We stopped overnight at the ancestral Carleton House in Tomah, and the next morning, as we were going through Madison, Jane said, "My family lived here for a year when I was in sixth grade. I’ve always thought it would be a nice place to live." Thinking about a Northwest Airlines career, I said, "It’s probably among the least likely places for us." A month later we’d be living there and two years later we’d be building a house there. So much for my forecasting skills!

Our stay in Crown Point was tempered by John’s desire to get going on a civilian career as quickly as possible. We took a brief "honeymoon" in Chicago. Spent a couple of nights at the Allerton House hotel on the gold coast, a day shopping on State Street, with dinner and an evening at the Black Hawk restaurant--I think Sammy Kay and his famous big band were playing there at the time. Even then we took time to do some further investigation of possible work in the airline industry. A former Crown Point high school friend, Ed Glover, worked in TWA’s Chicago office. TWA was a major contractor for the army’s Air Transport Command, and he had spent the war years as a TWA agent at Prestwick, Scotland. Jane and I went up to his office in a LaSalle street tower and spent an hour learning what he did, how he liked it, and how we might fit into the business.

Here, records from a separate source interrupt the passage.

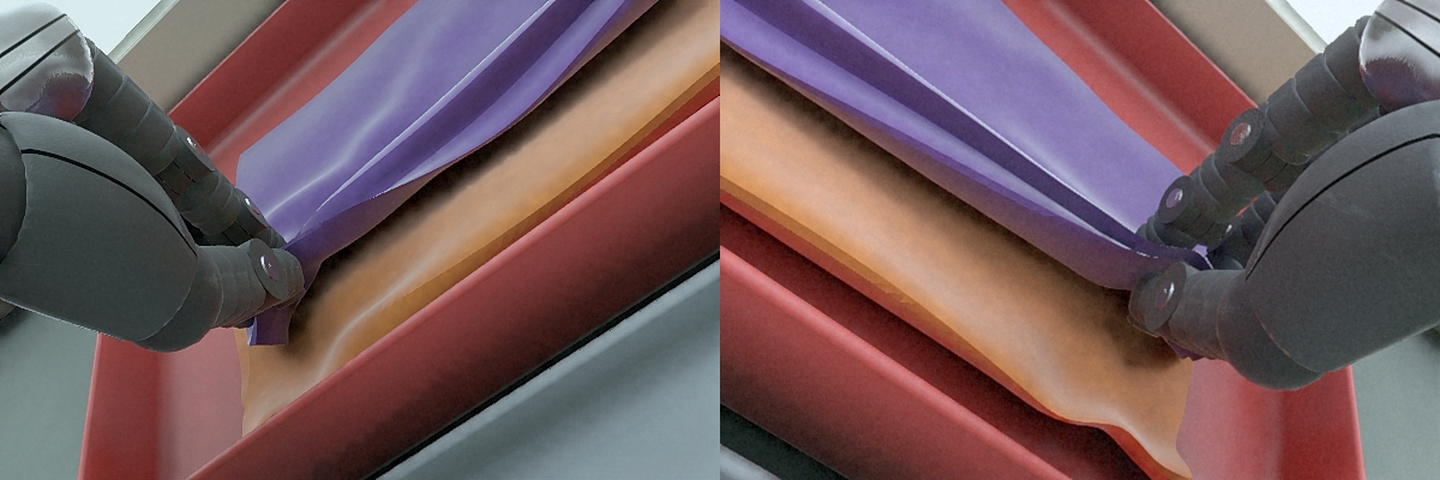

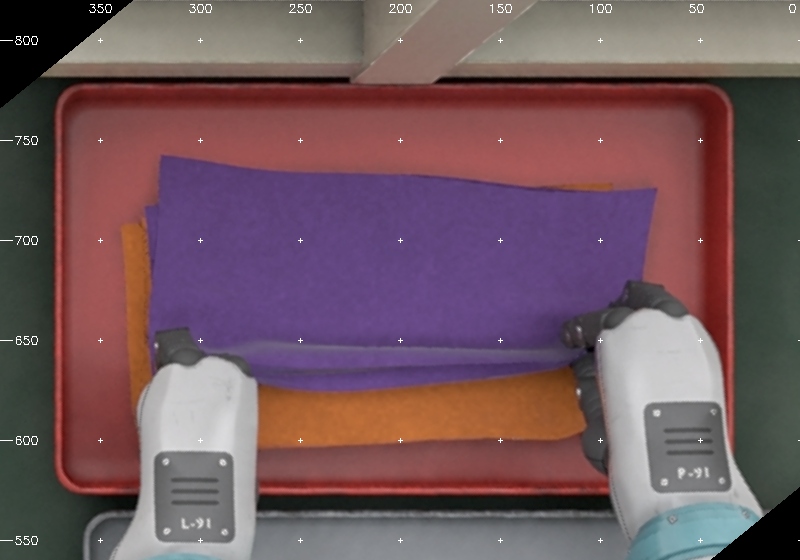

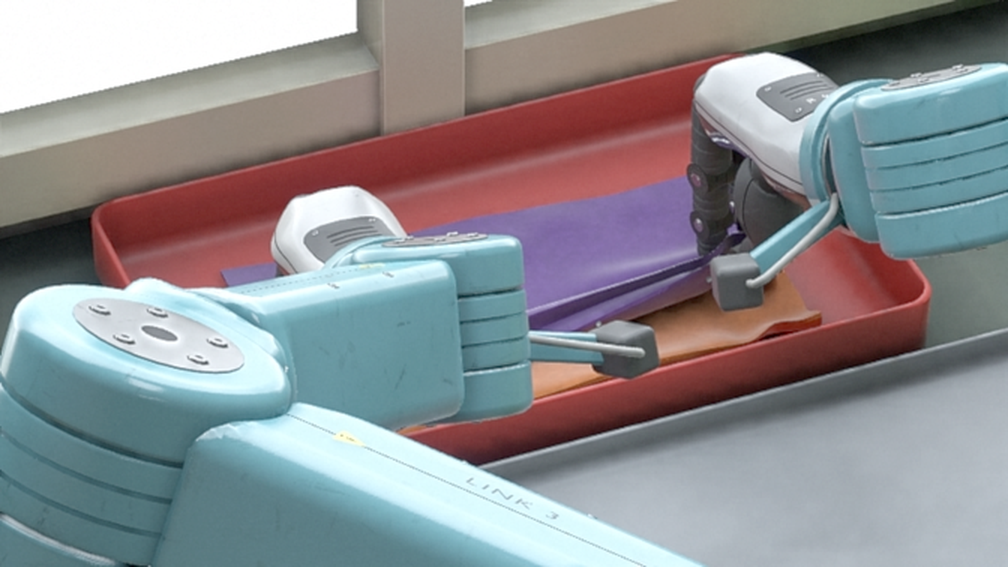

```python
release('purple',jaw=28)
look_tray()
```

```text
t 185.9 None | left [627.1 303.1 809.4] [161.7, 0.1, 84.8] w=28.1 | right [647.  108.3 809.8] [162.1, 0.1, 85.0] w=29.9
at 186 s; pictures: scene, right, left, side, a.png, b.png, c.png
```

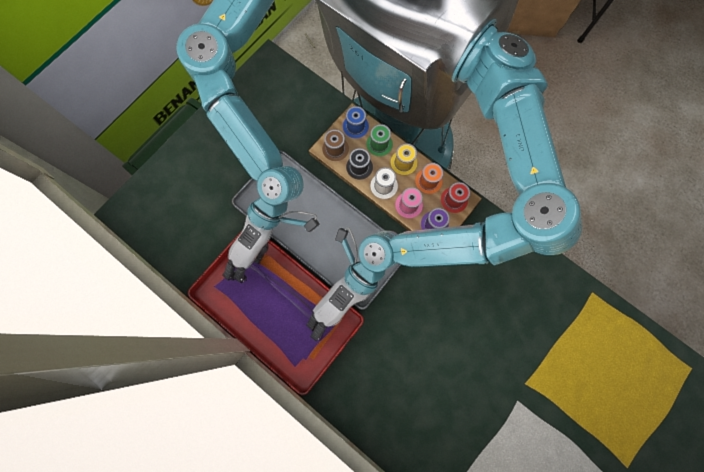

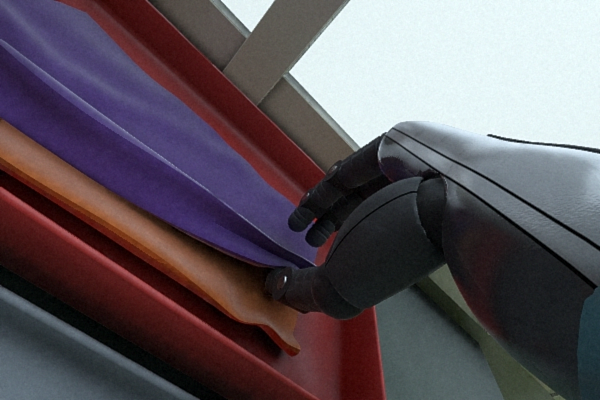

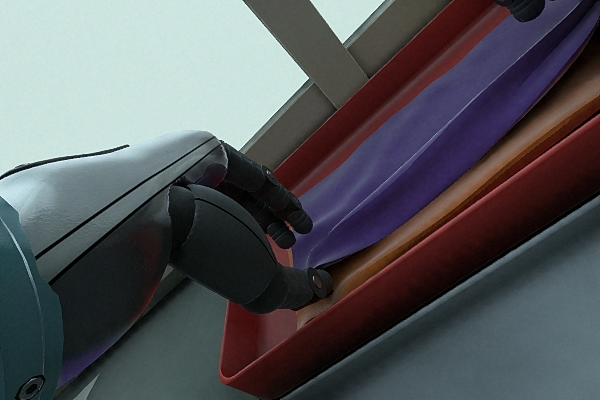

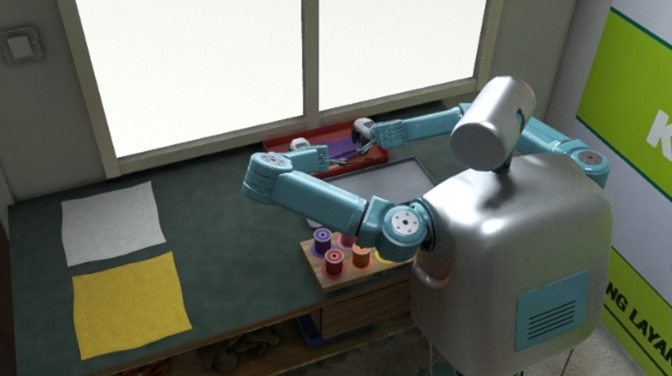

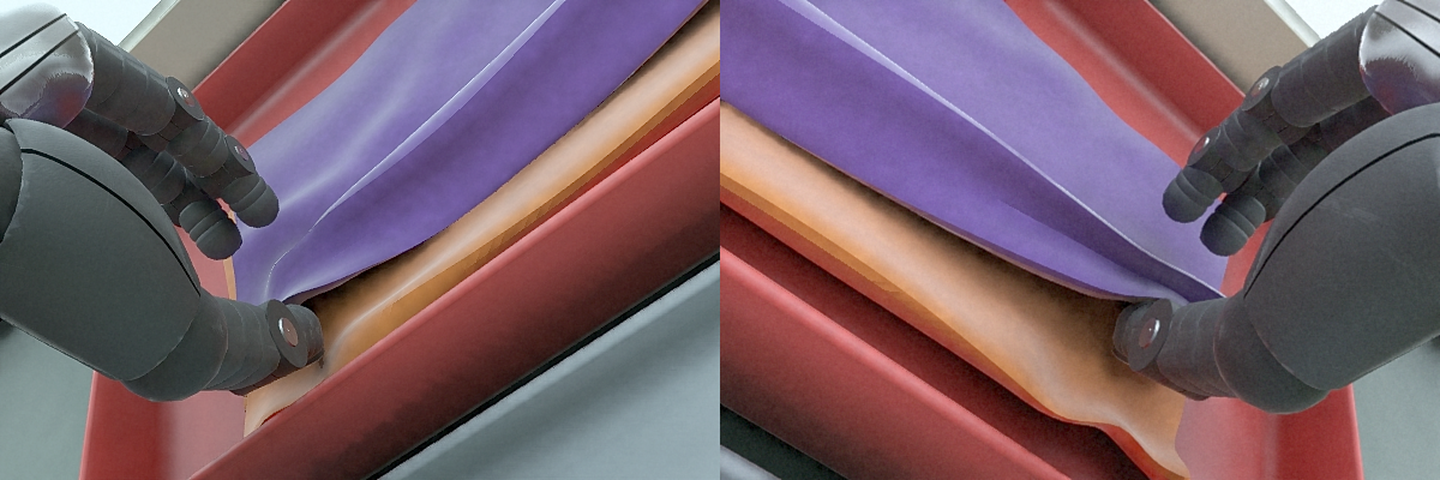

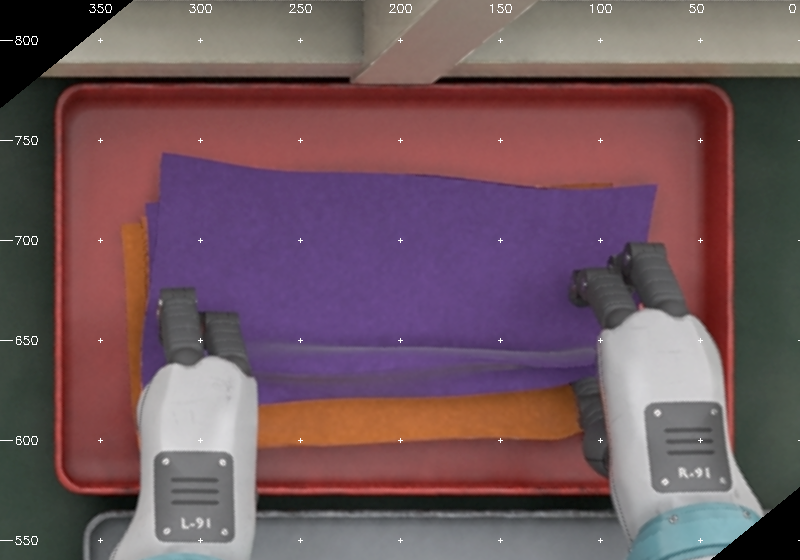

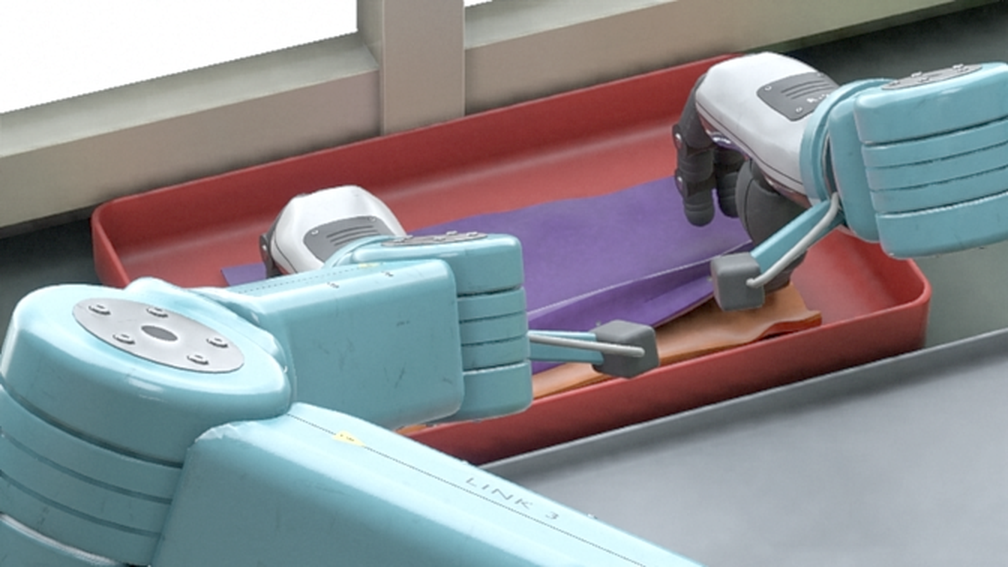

On another day, Grandma Borchert took care of Dianne while we drove the family car to Urbana. We visited former geology professors at Illinois and also looked in on the geography department--harking back to my thoughts while reading Finch and Trewartha’s Elements of Geography back in England. Discussing our experience as we drove back to Crown Point, we agreed that I did not want to go back down to the low rung on the ladder in geology; and geography, at least at Illinois, seemed moribund.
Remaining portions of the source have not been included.